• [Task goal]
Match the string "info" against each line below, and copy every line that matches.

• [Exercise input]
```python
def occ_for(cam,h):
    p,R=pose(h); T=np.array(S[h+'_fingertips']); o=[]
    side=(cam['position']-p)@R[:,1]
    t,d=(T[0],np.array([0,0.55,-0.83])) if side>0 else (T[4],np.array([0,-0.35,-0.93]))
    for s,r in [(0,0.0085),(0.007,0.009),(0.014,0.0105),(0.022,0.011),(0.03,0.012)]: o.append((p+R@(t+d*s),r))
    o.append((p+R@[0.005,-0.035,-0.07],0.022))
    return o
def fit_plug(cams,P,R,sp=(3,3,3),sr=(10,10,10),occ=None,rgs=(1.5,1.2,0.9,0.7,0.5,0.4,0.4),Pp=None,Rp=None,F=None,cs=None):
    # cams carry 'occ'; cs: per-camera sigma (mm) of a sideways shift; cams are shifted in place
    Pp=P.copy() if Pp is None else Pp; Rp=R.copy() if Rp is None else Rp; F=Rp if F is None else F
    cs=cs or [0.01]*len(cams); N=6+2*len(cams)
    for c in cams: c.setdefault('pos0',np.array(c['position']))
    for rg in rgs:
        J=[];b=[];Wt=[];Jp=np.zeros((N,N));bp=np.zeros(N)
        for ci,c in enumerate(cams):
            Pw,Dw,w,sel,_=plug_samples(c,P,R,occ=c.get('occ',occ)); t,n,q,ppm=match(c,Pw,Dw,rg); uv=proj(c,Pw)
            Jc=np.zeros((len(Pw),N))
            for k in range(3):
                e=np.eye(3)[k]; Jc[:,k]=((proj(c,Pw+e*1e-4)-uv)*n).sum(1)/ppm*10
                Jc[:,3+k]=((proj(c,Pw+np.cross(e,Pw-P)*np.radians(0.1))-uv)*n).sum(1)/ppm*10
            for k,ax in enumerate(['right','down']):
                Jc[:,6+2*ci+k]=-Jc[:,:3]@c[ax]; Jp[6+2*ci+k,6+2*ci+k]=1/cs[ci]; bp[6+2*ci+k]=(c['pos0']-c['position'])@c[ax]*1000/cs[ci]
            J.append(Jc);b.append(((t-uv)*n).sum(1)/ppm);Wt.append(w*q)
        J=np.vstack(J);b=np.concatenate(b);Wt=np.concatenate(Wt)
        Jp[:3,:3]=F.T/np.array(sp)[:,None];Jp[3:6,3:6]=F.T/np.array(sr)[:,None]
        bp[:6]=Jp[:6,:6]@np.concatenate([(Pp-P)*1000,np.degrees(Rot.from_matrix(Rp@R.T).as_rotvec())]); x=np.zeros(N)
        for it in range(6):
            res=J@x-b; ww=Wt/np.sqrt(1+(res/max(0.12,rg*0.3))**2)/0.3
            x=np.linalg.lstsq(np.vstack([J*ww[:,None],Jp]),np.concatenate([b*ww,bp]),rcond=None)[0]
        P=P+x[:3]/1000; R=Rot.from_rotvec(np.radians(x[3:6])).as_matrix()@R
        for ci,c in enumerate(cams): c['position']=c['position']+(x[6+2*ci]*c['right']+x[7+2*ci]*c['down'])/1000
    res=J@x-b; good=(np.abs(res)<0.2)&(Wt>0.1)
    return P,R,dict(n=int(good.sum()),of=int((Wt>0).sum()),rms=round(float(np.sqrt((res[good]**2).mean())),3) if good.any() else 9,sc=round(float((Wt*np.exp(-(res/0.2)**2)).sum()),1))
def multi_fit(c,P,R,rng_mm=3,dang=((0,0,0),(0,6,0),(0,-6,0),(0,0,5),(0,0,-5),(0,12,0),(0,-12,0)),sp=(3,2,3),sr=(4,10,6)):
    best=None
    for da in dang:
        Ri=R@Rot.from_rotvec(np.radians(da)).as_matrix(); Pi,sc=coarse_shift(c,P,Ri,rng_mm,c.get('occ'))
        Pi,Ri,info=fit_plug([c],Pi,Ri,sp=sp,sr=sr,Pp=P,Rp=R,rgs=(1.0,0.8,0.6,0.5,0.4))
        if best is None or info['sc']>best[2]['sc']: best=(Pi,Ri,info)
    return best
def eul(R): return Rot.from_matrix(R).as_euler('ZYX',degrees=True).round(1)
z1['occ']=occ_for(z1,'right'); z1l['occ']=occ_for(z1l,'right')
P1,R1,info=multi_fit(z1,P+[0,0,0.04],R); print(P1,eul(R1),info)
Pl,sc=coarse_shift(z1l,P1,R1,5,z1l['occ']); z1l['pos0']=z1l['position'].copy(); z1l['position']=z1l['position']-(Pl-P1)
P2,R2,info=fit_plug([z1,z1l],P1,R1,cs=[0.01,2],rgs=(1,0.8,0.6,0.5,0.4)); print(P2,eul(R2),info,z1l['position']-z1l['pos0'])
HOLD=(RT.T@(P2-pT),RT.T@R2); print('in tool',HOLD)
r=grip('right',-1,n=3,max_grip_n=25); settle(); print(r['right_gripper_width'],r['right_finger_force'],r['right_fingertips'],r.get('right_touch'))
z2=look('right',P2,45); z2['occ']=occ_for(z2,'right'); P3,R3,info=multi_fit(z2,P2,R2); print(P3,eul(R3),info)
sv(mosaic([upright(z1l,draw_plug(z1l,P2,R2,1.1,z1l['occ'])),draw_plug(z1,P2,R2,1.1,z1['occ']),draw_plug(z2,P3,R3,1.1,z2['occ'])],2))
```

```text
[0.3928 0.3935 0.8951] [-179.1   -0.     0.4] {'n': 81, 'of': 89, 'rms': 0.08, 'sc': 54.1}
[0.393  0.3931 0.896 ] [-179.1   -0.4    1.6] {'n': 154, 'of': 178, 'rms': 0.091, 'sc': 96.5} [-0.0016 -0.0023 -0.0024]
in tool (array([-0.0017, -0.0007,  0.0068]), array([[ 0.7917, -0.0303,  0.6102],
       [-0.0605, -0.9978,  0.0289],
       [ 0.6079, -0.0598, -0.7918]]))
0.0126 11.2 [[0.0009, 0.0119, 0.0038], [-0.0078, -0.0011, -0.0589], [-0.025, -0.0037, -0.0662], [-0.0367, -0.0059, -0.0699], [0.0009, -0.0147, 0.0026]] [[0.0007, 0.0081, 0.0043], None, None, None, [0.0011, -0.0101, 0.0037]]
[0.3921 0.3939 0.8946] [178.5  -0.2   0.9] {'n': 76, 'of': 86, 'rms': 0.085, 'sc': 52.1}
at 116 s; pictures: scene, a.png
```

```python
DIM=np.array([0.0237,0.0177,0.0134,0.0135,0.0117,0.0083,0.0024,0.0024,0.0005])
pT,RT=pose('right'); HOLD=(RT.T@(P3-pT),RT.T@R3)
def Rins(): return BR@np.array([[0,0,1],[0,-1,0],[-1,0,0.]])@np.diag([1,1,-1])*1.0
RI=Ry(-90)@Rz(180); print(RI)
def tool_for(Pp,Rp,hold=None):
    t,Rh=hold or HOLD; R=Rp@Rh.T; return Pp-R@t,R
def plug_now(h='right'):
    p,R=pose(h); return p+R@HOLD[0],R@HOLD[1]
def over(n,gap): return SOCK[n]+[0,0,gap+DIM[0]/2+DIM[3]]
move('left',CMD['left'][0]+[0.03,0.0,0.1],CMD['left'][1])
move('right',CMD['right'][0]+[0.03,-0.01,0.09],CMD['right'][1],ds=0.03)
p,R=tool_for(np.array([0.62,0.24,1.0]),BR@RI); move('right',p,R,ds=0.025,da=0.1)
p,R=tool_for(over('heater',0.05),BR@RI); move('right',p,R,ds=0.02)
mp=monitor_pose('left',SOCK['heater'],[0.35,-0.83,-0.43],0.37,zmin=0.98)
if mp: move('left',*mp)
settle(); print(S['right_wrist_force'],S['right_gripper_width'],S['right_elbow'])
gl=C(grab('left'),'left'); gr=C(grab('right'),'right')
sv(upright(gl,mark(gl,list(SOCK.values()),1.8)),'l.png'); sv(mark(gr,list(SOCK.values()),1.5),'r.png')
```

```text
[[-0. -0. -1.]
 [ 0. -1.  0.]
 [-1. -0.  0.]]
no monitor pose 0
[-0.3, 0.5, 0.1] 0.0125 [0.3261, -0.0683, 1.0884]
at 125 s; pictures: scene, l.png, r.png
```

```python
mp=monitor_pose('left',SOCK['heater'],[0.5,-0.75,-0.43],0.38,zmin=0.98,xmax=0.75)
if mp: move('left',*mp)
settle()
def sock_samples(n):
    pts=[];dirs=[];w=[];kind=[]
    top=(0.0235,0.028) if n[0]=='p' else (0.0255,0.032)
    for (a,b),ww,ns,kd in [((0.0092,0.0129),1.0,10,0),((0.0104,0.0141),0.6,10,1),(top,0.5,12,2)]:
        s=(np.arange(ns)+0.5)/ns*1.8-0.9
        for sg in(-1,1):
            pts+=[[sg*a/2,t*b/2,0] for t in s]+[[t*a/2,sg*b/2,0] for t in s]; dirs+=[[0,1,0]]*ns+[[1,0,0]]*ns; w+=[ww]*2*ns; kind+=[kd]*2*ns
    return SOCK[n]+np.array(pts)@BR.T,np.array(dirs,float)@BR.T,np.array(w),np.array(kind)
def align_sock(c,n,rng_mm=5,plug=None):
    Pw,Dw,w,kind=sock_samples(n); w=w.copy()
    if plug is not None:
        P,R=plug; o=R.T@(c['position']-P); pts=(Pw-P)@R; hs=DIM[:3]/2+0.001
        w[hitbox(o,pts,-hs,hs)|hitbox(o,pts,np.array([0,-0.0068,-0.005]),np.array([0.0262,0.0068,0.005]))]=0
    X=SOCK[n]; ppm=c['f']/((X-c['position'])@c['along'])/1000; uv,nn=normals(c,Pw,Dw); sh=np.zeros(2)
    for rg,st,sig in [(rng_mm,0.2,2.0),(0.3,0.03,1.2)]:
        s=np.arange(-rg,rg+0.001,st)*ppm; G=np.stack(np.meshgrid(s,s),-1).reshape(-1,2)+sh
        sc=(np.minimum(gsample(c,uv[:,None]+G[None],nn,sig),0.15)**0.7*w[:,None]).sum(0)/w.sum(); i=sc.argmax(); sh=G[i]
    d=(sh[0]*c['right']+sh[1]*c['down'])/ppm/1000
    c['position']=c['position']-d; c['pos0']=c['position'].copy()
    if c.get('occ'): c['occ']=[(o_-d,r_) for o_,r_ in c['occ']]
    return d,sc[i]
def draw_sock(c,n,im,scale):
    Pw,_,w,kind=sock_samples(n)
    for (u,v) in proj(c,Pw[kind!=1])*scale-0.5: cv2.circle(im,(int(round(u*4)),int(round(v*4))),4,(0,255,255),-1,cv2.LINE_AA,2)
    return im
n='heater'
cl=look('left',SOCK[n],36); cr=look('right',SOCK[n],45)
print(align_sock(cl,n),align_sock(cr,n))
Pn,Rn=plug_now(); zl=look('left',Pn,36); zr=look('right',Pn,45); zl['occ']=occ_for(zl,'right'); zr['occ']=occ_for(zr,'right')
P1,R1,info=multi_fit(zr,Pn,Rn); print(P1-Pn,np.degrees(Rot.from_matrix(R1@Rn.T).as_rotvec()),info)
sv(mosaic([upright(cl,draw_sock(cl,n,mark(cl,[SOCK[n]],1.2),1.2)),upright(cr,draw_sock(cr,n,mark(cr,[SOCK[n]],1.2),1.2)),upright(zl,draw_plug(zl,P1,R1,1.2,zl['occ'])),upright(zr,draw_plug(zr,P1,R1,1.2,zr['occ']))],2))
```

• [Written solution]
        Pi,Ri,info=fit_plug([c],Pi,Ri,sp=sp,sr=sr,Pp=P,Rp=R,rgs=(1.0,0.8,0.6,0.5,0.4))
        if best is None or info['sc']>best[2]['sc']: best=(Pi,Ri,info)
P1,R1,info=multi_fit(z1,P+[0,0,0.04],R); print(P1,eul(R1),info)
P2,R2,info=fit_plug([z1,z1l],P1,R1,cs=[0.01,2],rgs=(1,0.8,0.6,0.5,0.4)); print(P2,eul(R2),info,z1l['position']-z1l['pos0'])
z2=look('right',P2,45); z2['occ']=occ_for(z2,'right'); P3,R3,info=multi_fit(z2,P2,R2); print(P3,eul(R3),info)
P1,R1,info=multi_fit(zr,Pn,Rn); print(P1-Pn,np.degrees(Rot.from_matrix(R1@Rn.T).as_rotvec()),info)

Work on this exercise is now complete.